You all may realize that right now I am not in clinicals right now, and haven't been for quite some time now. But today I came across a scenario that I'm sure in my life as a student nurse and a future nurse I will definitely face: death. While I was at the Terrace, we heard report of an elderly resident who passed that myself and two other students cared for for a brief time. Today, I came across the same encounter.

At Berea, when a loved one of a staff member or a former professor passes on, a campus-wide email is sent from the Campus Christian Center titled "Notice of Bereavement." Like most of the other ones, I skim the name and say a small prayer for the family. This time was different. I actually recognized the name as someone I encountered on my first day at the hospital. By law I am not allowed to disclose the name, but I was a bit heart sick. Though I have never seen death before my eyes yet, I am convinced that I will at some point in my life. Yes, granted, it is very painful and saddening; my heart aches for this family. This person was someone's mother, grandmother, friend, what have you. As strange as it seems, death, in my life experience, heals.

In the case of a physical injury, sometimes one needs perhaps a medication, or in my case, a brace or two and seven months of physical therapy. But like how physical therapy or an ankle brace heals a strained tendon, perhaps losing a loved one can change perspective on...well, life in general. Having lost a friend almost 6 years ago changed my perspective. In my case there was a joyful experience out of this loss; my friend's death actually strengthened my faith in Christ. Perhaps through death those who are still on Earth can learn something. Ironically, I'm reading Mitch Albom's The Five People You Meet In Heaven as I write this.
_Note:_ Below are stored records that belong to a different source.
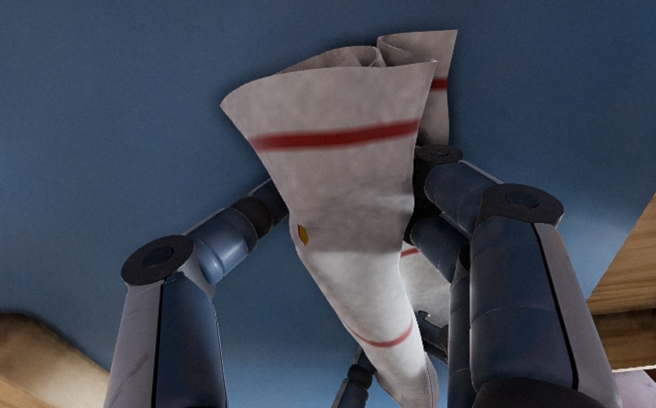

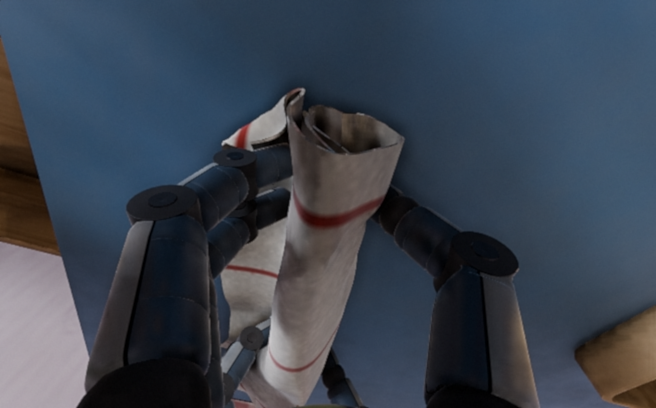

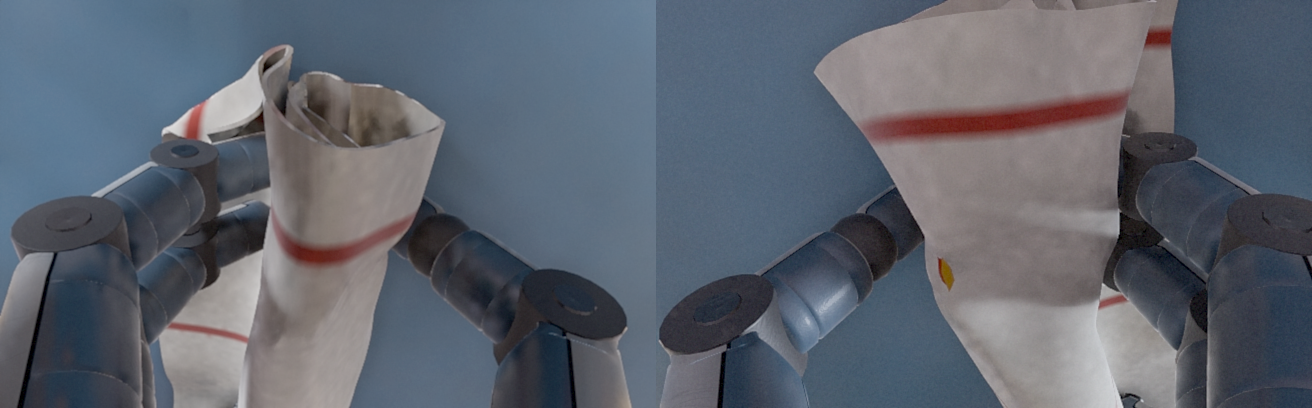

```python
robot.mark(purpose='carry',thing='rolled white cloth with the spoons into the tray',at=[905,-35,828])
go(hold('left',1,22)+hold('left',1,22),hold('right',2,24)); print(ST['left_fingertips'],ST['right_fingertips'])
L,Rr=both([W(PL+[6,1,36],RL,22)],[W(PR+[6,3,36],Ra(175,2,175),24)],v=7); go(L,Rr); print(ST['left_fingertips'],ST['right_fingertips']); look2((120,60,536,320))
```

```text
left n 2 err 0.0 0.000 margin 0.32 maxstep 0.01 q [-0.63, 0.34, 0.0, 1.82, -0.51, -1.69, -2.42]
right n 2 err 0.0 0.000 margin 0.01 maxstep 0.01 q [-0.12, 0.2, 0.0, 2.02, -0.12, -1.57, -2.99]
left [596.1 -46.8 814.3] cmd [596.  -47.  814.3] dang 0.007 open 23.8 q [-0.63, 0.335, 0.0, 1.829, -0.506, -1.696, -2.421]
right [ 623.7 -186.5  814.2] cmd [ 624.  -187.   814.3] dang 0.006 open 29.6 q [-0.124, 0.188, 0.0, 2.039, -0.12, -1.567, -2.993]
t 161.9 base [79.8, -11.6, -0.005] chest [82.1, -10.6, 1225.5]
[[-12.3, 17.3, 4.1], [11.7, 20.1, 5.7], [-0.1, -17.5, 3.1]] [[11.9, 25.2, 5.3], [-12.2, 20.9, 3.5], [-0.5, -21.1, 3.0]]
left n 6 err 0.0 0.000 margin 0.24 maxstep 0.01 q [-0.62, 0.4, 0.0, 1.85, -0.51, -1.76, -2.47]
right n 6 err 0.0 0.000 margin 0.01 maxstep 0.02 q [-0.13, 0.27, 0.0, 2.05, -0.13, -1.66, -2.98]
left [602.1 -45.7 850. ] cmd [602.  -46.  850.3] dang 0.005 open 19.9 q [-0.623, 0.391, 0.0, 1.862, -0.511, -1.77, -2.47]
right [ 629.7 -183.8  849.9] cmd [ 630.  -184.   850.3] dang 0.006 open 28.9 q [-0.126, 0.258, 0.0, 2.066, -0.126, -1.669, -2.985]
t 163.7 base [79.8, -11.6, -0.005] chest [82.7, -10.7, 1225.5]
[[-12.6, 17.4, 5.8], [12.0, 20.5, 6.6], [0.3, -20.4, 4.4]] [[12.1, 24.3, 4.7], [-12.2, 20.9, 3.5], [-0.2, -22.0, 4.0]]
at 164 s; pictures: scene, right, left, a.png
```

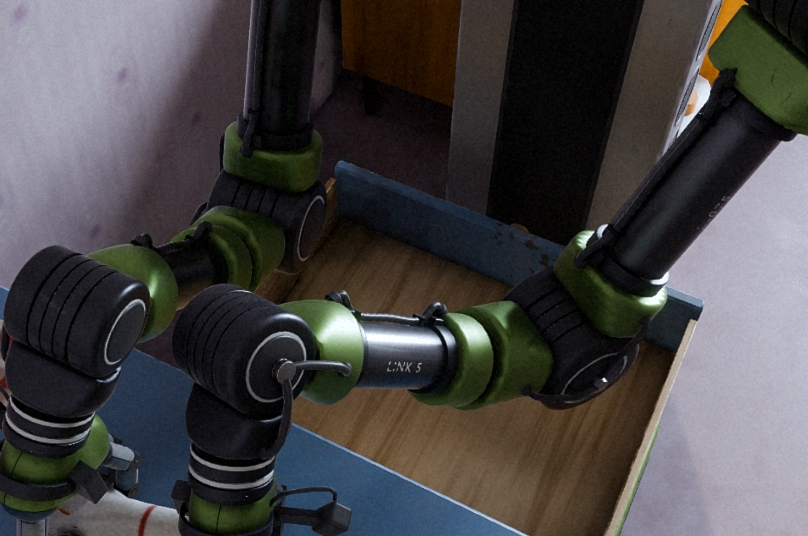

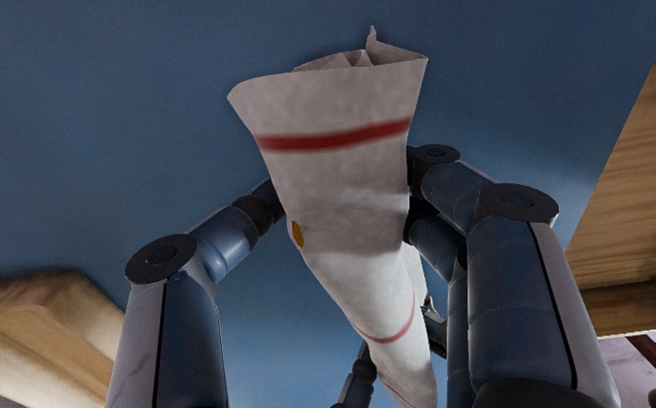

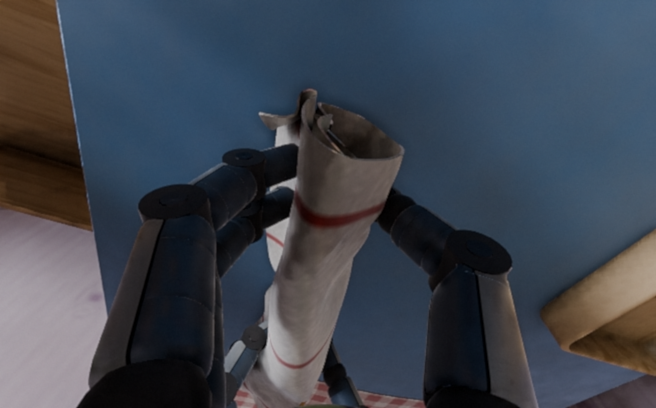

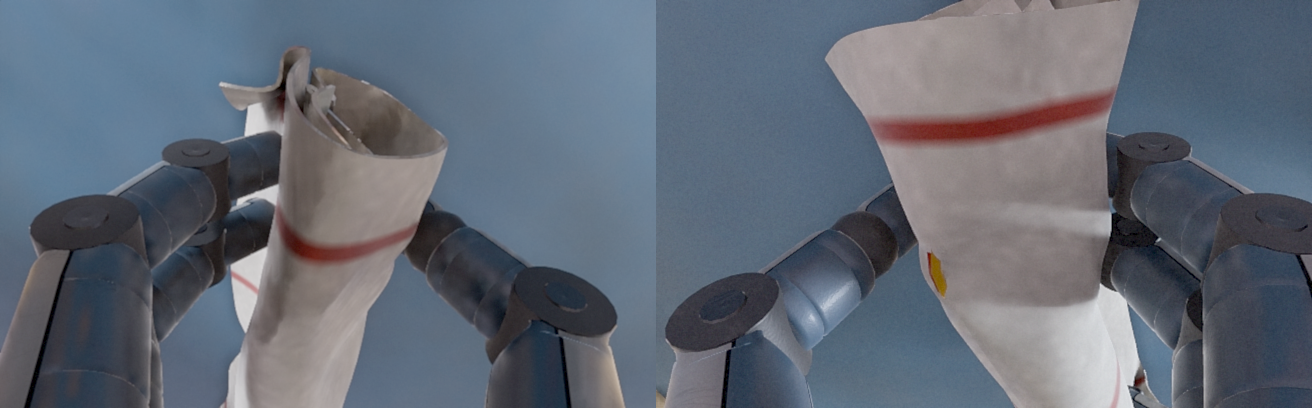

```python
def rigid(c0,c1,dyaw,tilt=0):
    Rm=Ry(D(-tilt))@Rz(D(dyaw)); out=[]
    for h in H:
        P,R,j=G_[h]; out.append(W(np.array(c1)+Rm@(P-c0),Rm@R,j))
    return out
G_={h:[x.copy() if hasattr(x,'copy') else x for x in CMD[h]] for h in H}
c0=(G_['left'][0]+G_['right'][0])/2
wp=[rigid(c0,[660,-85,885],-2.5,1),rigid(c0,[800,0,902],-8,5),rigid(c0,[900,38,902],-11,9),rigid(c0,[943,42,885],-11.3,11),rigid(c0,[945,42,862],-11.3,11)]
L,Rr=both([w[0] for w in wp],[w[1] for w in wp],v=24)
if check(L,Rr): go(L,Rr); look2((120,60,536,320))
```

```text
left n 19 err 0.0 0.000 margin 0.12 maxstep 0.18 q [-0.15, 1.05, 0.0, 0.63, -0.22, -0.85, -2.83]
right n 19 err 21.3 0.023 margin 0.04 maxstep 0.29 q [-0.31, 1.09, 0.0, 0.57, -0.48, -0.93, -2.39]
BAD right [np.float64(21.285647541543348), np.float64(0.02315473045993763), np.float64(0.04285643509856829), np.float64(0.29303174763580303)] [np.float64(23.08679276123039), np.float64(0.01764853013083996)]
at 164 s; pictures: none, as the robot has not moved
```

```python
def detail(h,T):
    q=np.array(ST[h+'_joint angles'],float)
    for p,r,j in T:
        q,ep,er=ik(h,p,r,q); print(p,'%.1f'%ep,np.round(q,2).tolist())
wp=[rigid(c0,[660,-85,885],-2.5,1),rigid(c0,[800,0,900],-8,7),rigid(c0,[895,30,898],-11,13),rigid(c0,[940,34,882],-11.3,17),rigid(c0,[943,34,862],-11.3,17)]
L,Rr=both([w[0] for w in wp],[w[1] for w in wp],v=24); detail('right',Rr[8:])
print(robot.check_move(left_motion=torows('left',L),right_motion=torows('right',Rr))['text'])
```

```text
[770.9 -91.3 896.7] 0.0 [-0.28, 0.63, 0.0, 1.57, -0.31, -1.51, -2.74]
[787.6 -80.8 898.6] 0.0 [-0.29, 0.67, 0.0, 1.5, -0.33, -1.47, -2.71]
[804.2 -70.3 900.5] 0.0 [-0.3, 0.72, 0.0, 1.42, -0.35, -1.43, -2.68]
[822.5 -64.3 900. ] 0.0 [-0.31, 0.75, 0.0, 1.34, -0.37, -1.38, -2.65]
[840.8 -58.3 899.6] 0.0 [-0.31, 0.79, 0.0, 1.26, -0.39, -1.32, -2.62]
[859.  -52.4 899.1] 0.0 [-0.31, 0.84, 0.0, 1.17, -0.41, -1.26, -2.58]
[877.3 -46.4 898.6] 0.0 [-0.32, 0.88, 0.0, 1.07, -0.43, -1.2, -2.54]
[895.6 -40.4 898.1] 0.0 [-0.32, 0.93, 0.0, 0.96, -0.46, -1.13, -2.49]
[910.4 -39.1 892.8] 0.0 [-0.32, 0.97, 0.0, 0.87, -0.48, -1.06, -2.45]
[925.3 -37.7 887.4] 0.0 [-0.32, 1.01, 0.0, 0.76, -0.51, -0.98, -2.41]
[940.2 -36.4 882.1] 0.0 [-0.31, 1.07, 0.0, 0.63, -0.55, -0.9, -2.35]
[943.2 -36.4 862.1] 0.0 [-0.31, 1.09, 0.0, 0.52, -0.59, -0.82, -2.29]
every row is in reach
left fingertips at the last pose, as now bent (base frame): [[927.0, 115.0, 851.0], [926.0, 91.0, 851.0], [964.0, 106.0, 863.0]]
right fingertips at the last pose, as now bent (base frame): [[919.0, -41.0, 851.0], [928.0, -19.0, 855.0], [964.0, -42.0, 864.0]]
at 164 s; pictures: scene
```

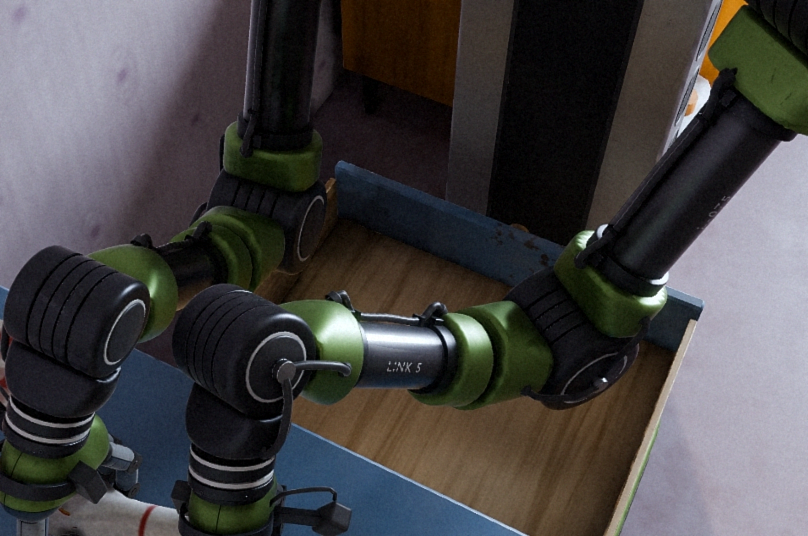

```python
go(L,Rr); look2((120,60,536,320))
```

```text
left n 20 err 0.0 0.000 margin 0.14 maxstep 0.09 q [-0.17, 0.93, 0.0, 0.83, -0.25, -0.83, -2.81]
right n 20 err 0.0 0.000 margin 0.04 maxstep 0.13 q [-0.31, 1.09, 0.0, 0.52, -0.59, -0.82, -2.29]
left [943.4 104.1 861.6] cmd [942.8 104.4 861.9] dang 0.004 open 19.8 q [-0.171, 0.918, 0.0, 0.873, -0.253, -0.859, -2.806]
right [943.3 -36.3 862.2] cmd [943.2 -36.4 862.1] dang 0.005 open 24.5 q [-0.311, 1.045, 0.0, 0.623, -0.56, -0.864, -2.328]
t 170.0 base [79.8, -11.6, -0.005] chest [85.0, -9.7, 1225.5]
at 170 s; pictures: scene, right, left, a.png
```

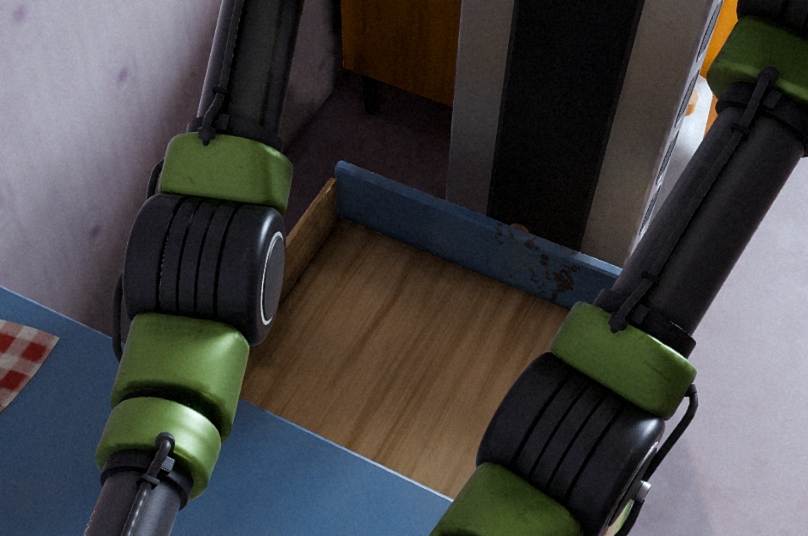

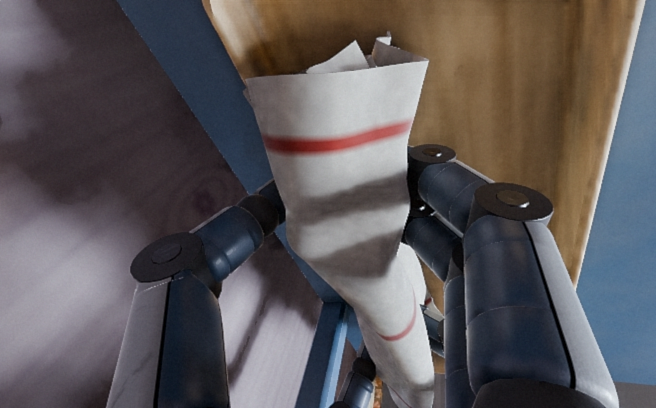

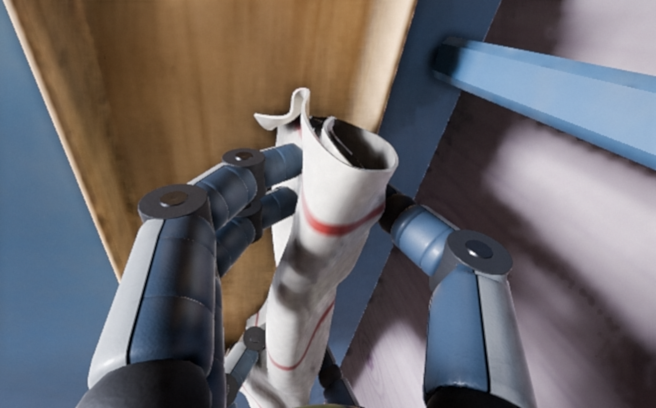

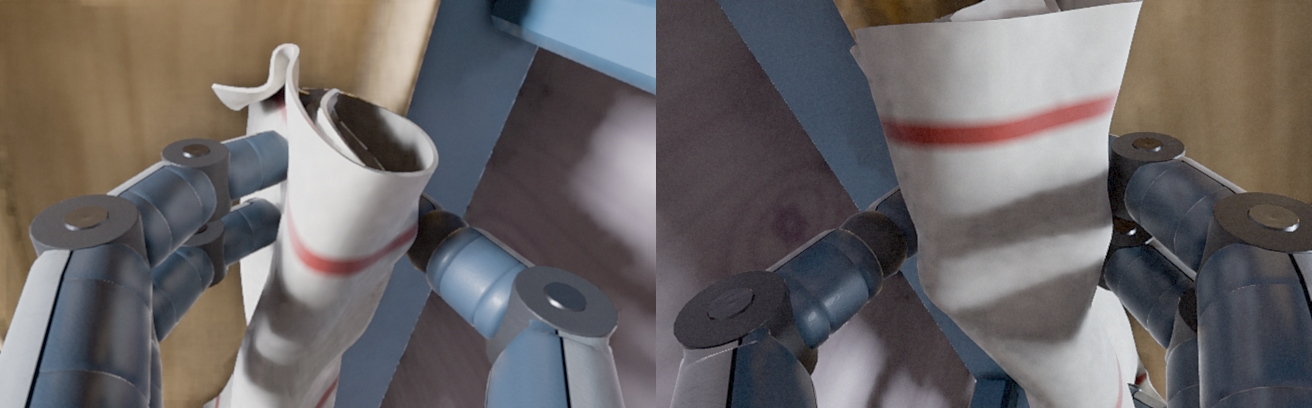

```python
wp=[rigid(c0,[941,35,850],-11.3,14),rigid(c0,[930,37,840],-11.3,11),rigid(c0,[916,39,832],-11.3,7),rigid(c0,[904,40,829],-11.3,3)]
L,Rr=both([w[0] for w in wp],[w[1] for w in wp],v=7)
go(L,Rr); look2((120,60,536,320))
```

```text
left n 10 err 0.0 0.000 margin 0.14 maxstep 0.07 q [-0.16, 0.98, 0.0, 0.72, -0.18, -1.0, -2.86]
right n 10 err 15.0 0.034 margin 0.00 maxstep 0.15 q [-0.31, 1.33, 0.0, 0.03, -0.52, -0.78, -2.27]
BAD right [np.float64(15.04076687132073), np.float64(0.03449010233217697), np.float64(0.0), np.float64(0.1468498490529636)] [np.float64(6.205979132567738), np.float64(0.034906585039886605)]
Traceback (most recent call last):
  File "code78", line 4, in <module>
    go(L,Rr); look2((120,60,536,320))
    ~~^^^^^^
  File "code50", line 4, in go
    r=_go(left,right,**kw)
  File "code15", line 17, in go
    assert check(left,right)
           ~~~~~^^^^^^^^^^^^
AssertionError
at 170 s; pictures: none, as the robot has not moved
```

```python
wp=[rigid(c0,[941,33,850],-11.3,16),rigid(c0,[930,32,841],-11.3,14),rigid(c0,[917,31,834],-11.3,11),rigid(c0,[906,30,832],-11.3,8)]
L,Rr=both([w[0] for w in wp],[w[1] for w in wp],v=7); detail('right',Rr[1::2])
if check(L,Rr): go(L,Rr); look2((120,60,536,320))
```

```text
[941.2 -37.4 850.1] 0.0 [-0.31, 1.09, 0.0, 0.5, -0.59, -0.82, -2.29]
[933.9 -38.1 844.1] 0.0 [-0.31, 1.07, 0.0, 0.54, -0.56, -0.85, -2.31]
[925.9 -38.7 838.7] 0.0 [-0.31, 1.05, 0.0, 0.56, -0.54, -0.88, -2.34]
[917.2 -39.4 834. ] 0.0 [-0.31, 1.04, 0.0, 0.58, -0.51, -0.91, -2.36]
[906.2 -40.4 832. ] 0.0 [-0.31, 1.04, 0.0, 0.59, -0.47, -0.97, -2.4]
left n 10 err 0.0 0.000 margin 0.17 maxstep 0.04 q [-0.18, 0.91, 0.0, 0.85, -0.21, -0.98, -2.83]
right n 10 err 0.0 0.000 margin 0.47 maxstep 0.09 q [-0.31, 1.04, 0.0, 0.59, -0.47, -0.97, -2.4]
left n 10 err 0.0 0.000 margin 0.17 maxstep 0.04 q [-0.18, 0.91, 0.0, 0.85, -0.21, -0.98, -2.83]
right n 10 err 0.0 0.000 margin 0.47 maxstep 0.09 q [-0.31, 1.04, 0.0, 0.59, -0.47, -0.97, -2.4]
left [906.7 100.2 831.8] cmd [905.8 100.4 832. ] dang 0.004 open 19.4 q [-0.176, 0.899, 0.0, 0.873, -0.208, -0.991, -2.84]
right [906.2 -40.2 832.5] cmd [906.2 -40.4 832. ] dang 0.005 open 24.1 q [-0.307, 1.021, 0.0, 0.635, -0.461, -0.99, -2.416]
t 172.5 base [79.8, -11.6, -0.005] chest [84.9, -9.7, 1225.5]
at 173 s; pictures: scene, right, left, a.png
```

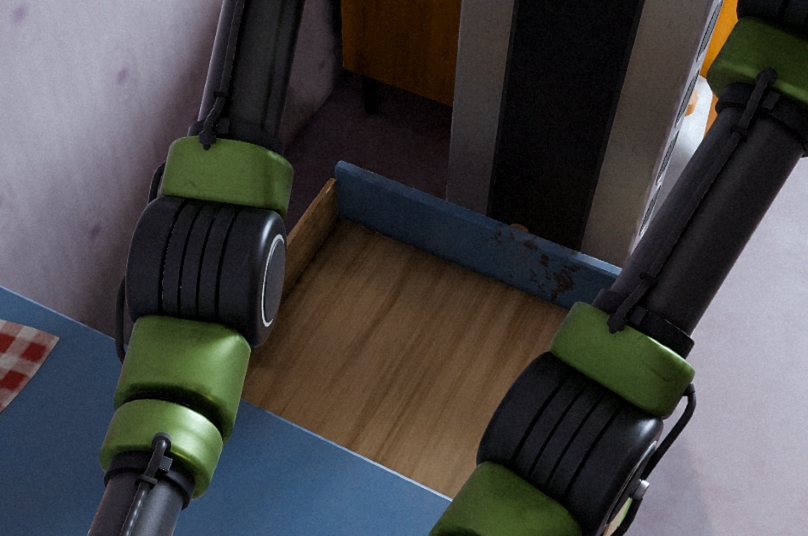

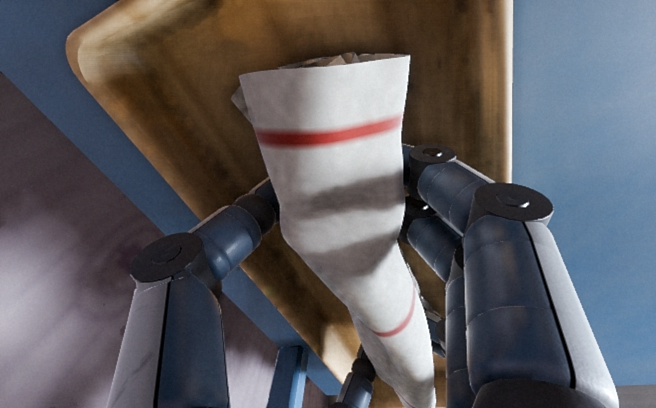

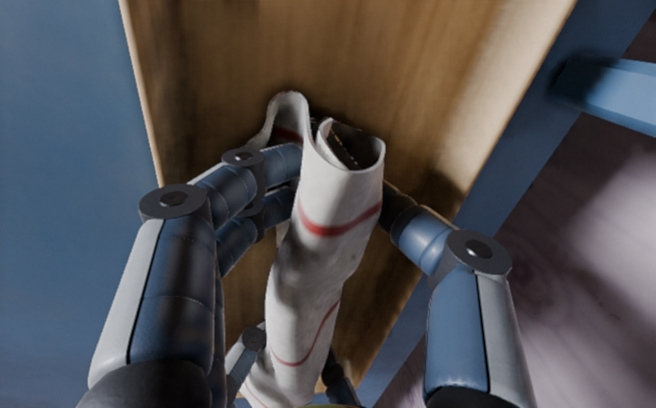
Death is a part of life, yes, but as a thriving 21-year-old, today will be a reminder to count my blessings and all I have to look forward to: starting a new semester at college, leaving to study abroad in Scotland in 5 WEEKS, and enjoying this brief summer time I have left laughing and watching Whose Line is it Anyway with my sister until we are blue in the face and sore in the abs. My hope is that as I continue my clinical adventures that I will not only appreciate each life that I see, but also I will not hide my emotions and expressions about death as so many do. To close, I will share a passage from The Five People You Meet In Heaven:

"You didn't get it. Sacrifice is a part of life. It's supposed to be. It's not something to regret. It's something to aspire to be." 

Comments

  1. Beautiful writing Kelly, and profound thoughts. I love the book The Five People You Meet in Heaven. It's so inspirational and life changing.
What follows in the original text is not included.